Regarding the work on the evaluation of active publicity obligations, which the Council carries out using MESTA, the Council’s own methodology, he stressed that it contributes to improving the level of transparency of the different institutions and entities. There is an optimal degree of compliance with transparency obligations in constitutional bodies, regulators, supervisors and independent administrative authorities. The AGE Transparency Portal, although it has improved significantly, still has shortcomings; and among the entities that make up the institutional public sector there are large differences ranging from 6% to 100% compliance. Finally, in private entities bound by the law, there is a high degree of ignorance of their obligations of active publicity, so in 2024 and 2025 the actions of the Council will focus on these last two groups.
In addition, José Luis Rodríguez dealt with other issues directly related to the current situation of the Council of Transparency and Good Governance: he highlighted on the one hand the recent increase in the staff, made up today of 32 people, although still far from what would be necessary to address the Council’s workload. He also stressed the changes introduced in the functioning of the Council, such as the full digitization of its procedures. However, he recalled, there are pending issues, such as the modification of its organizational structure to adapt it to that of an independent administrative authority, for which the approval of a new Statute of the Council will be necessary, which may occur in the coming months.
He also referred to the aforementioned future reform of the LTAIGB, which is due to take place in this legislature, and which must include, in his opinion, the express attribution of at least three powers for the Council to carry out its functions effectively: that of requesting the full file of the requests claimed; that of examining (with all the necessary guarantees of reservation) the content of the information claimed when there are indications that a limit or a cause of inadmissibility is unjustifiably invoked, and finally, coercive powers to oblige compliance with the resolutions of the Council. In his view, the possibility of imposing coercive fines would be the most effective solution, without prejudice to establishing a sanctioning regime for the most serious cases.

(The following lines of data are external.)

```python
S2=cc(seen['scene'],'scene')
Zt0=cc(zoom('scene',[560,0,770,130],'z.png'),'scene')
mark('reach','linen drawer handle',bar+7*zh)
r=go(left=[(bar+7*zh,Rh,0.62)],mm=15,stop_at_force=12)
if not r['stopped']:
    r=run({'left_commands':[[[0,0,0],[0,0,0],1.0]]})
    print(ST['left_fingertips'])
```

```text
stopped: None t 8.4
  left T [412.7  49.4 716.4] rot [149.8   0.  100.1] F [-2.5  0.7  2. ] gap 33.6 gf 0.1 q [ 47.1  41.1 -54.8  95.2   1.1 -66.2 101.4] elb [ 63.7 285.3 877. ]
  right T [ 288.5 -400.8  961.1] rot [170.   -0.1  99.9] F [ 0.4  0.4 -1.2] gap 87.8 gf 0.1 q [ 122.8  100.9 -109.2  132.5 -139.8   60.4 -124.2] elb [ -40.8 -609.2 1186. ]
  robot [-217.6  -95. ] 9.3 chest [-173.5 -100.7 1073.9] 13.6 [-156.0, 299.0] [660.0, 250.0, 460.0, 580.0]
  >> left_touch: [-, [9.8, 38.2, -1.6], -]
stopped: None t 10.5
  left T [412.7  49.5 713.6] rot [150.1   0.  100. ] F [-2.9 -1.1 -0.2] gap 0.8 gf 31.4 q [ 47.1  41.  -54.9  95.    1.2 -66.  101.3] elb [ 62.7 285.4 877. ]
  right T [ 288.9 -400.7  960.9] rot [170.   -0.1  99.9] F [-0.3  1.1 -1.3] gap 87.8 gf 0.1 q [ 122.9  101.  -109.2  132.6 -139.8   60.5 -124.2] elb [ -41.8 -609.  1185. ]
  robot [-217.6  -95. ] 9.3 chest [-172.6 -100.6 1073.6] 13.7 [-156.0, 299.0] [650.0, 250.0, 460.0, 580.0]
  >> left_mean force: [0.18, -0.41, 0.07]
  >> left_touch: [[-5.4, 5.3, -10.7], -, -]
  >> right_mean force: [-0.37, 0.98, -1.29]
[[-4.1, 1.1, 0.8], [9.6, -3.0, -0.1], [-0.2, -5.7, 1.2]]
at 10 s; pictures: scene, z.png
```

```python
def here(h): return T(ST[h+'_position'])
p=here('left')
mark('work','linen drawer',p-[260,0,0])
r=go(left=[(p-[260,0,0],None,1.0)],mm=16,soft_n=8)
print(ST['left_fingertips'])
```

Finally, the delegation valued the ten years of validity of the transparency law in Spain: “The progress made is very relevant but much remains to be done; we are at an intermediate stage in the construction of our public transparency system.” He stressed that the reform of the law will be key, but also “more energetic public policies to promote a culture of transparency in public administrations and provide sufficient means both to the guarantor bodies of transparency (the state and the autonomous ones) and to the administrations themselves and other subjects obligated to be able to comply with the law.” “This legislature is decisive in consolidating our system of transparency and placing Spain in its rightful place as an advanced democracy,” he concluded.
José Luis Aceves, new member of the Committee on Transparency and Good Governance
The Commission’s agenda also included the proposal and vote of the member representing the Congress in the Transparency and Good Governance Commission, a collegiate body made up of a president (the CTBG) and seven members. The Finance and Public Service Commission appointed the deputy José Luis Aceves Galindo.